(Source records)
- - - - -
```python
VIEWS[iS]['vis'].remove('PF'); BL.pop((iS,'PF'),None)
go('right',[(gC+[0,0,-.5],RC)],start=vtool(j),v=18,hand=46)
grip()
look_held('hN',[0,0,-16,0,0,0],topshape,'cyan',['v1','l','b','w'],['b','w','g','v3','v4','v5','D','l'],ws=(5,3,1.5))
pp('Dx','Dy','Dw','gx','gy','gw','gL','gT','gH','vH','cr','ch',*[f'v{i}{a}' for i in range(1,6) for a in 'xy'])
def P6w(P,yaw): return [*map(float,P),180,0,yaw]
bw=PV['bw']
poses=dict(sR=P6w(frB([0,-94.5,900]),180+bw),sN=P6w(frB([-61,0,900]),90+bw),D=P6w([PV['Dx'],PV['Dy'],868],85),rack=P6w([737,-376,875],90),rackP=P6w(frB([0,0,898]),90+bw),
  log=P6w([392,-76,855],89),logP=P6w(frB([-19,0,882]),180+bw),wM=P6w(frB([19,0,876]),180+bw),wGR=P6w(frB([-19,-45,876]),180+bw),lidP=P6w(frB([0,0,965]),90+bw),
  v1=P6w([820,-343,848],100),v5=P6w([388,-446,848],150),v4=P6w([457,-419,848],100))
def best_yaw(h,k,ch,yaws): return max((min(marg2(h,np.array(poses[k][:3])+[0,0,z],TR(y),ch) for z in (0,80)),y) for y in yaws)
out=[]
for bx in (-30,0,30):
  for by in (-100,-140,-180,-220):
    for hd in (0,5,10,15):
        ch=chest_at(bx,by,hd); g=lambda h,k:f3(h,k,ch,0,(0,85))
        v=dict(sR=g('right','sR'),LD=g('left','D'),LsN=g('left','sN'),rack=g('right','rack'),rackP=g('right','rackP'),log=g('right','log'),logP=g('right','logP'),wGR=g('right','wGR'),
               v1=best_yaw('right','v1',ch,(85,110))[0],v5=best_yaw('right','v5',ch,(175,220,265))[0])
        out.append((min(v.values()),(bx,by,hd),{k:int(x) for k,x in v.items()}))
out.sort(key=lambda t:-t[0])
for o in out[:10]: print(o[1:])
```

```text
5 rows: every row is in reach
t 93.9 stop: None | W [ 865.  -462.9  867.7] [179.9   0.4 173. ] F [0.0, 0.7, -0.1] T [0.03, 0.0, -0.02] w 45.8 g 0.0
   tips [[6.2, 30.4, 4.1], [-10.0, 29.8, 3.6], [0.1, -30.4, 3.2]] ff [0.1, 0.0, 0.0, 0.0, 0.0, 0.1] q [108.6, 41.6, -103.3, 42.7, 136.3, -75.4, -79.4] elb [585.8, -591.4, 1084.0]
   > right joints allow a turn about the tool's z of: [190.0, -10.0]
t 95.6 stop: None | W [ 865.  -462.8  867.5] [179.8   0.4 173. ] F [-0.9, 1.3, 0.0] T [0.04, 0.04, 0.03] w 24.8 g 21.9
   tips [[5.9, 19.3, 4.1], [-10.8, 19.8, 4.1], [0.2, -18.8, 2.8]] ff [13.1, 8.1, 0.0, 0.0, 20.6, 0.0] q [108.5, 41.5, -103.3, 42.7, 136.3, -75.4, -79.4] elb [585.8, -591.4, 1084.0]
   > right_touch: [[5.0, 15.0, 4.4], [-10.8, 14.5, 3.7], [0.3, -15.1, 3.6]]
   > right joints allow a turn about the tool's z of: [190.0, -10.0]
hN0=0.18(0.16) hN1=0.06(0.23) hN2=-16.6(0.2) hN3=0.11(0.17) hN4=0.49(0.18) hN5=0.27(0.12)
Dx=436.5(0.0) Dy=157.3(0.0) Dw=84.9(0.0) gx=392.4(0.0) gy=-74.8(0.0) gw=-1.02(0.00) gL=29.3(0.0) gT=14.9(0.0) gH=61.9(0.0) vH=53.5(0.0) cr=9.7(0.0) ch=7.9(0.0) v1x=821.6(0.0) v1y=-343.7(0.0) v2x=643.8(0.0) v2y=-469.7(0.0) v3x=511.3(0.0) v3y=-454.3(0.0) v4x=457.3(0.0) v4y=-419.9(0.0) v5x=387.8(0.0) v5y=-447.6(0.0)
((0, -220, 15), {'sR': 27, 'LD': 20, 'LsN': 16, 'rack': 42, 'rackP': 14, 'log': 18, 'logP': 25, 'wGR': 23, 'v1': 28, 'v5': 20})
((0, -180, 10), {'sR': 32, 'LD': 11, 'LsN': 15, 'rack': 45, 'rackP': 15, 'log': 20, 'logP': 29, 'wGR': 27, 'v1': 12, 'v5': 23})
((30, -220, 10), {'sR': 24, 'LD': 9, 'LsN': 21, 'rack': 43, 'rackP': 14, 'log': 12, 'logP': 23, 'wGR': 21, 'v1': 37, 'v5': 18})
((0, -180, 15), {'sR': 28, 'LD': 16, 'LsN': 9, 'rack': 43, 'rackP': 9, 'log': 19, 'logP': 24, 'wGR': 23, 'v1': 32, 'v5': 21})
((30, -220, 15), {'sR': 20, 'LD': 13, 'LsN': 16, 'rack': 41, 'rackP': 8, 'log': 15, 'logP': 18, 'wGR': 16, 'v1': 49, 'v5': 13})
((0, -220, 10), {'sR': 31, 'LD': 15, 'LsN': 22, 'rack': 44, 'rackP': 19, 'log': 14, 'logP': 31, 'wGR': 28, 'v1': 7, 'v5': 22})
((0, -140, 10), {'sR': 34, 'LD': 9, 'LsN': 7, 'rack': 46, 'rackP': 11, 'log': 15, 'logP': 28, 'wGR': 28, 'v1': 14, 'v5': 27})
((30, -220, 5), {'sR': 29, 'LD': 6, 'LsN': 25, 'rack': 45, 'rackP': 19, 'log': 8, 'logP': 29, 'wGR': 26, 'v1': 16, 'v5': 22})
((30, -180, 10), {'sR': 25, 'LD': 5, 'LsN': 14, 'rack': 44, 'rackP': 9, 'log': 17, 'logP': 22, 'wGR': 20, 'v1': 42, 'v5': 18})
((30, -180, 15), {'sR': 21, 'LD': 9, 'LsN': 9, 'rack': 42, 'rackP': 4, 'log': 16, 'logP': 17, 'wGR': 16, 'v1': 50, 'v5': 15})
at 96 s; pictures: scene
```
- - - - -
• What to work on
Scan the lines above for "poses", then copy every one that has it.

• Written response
poses=dict(sR=P6w(frB([0,-94.5,900]),180+bw),sN=P6w(frB([-61,0,900]),90+bw),D=P6w([PV['Dx'],PV['Dy'],868],85),rack=P6w([737,-376,875],90),rackP=P6w(frB([0,0,898]),90+bw),
def best_yaw(h,k,ch,yaws): return max((min(marg2(h,np.array(poses[k][:3])+[0,0,z],TR(y),ch) for z in (0,80)),y) for y in yaws)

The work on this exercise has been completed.